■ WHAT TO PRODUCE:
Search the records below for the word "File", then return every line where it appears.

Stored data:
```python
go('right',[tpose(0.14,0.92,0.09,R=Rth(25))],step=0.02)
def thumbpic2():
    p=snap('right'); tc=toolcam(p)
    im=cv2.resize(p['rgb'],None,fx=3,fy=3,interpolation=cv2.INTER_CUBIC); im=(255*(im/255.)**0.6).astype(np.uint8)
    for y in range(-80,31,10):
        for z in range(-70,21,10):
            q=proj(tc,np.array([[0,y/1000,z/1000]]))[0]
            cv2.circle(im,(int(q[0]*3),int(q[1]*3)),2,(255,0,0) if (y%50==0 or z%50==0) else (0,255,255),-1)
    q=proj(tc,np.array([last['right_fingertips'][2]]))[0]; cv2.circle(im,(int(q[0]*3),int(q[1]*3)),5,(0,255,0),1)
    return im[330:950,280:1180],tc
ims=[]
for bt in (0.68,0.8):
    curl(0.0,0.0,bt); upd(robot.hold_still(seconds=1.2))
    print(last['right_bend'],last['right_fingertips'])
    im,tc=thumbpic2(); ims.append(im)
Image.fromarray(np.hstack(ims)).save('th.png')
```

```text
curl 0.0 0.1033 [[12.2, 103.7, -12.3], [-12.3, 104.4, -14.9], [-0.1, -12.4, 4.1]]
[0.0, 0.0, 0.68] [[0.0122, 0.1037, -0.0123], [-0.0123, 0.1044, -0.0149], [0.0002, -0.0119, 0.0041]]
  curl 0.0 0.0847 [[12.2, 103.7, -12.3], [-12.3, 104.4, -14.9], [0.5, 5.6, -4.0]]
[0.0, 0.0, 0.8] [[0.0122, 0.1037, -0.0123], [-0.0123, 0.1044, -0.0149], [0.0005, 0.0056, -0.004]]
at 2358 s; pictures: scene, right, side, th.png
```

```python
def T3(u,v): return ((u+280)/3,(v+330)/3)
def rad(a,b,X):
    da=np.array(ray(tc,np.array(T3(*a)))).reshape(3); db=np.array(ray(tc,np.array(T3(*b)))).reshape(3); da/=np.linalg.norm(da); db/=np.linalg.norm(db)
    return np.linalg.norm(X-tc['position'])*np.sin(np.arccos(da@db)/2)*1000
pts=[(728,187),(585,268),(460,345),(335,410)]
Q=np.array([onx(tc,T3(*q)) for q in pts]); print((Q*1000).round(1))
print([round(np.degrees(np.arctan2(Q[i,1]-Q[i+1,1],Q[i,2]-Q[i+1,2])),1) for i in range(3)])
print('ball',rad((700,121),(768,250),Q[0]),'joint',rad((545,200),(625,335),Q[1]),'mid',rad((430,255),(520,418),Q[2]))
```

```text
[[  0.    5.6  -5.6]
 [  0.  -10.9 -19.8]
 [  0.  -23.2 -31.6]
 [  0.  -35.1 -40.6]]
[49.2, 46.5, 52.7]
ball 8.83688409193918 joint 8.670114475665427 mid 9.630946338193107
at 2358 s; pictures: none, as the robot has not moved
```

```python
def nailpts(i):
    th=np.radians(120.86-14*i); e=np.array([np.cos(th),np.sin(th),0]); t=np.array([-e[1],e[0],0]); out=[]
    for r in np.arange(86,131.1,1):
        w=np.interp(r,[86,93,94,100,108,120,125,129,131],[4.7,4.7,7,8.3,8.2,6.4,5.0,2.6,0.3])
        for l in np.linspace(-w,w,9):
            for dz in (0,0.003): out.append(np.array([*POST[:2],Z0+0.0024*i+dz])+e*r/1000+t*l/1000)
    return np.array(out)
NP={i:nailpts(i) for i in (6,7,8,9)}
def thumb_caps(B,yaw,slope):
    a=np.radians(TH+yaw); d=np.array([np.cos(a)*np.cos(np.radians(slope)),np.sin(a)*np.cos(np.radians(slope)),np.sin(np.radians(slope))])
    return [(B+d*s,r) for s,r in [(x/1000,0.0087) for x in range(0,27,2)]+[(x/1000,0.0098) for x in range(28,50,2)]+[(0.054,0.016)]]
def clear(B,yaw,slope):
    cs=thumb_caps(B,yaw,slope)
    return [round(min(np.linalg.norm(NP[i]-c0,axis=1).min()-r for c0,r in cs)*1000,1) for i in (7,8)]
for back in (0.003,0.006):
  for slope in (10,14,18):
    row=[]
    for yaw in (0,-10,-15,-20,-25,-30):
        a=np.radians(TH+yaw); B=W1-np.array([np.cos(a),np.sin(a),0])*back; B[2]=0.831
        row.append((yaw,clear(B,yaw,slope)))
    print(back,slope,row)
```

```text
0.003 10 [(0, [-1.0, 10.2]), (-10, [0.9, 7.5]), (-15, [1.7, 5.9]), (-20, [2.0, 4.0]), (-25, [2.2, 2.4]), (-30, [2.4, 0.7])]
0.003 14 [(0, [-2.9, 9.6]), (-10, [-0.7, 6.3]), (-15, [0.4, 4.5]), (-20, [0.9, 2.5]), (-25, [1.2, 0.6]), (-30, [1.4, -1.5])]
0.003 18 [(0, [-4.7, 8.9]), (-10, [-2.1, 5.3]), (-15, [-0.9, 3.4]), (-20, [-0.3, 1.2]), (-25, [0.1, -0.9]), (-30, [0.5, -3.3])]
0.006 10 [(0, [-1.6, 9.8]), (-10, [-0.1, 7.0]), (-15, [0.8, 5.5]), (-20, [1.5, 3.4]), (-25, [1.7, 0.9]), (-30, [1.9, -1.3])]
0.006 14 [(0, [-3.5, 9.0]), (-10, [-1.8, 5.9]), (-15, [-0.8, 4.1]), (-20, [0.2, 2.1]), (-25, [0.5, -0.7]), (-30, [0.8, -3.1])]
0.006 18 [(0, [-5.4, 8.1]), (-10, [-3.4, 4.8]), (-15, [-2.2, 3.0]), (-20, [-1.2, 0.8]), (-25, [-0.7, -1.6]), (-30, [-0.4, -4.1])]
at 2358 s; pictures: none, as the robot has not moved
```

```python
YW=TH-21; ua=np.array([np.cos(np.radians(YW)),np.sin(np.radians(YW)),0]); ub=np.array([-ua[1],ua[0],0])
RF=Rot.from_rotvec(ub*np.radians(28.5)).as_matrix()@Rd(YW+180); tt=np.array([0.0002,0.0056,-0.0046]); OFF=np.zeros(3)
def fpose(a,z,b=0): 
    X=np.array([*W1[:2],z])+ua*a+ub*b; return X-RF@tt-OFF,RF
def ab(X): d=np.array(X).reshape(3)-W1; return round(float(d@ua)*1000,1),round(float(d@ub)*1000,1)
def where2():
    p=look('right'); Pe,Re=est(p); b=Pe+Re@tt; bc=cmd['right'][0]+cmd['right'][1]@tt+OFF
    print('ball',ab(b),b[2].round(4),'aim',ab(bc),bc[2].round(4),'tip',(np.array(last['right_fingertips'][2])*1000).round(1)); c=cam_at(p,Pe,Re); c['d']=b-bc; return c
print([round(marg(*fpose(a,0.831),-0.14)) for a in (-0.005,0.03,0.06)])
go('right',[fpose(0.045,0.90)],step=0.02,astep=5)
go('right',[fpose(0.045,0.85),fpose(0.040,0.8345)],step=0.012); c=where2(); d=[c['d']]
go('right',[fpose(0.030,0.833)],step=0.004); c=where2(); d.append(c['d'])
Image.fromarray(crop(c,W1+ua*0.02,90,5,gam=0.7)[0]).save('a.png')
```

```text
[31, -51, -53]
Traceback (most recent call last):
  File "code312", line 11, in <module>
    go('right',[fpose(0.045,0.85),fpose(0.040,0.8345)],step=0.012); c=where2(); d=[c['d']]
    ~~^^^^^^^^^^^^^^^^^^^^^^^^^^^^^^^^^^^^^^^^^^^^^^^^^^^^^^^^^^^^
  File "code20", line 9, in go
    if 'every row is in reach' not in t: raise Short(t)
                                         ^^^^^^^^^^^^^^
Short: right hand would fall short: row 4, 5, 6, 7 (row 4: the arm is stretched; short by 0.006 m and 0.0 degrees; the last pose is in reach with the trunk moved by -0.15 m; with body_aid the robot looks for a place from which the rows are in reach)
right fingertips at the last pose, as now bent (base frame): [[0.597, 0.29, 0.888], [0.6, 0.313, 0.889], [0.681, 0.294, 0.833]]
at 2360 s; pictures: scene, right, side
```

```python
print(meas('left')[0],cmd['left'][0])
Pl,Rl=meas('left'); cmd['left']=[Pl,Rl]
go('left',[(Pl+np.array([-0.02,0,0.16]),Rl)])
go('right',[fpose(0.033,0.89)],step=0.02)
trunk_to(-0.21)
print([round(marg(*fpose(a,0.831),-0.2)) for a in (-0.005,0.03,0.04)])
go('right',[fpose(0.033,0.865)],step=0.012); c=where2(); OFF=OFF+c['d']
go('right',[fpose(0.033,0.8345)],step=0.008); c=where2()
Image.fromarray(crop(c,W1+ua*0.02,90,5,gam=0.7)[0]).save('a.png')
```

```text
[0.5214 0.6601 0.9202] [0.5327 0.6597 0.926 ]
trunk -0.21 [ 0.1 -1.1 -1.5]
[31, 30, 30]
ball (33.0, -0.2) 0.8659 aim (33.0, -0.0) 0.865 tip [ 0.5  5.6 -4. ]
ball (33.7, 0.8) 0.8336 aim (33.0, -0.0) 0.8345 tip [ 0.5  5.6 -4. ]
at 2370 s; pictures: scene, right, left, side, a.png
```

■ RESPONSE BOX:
  File "code312", line 11, in <module>
  File "code20", line 9, in go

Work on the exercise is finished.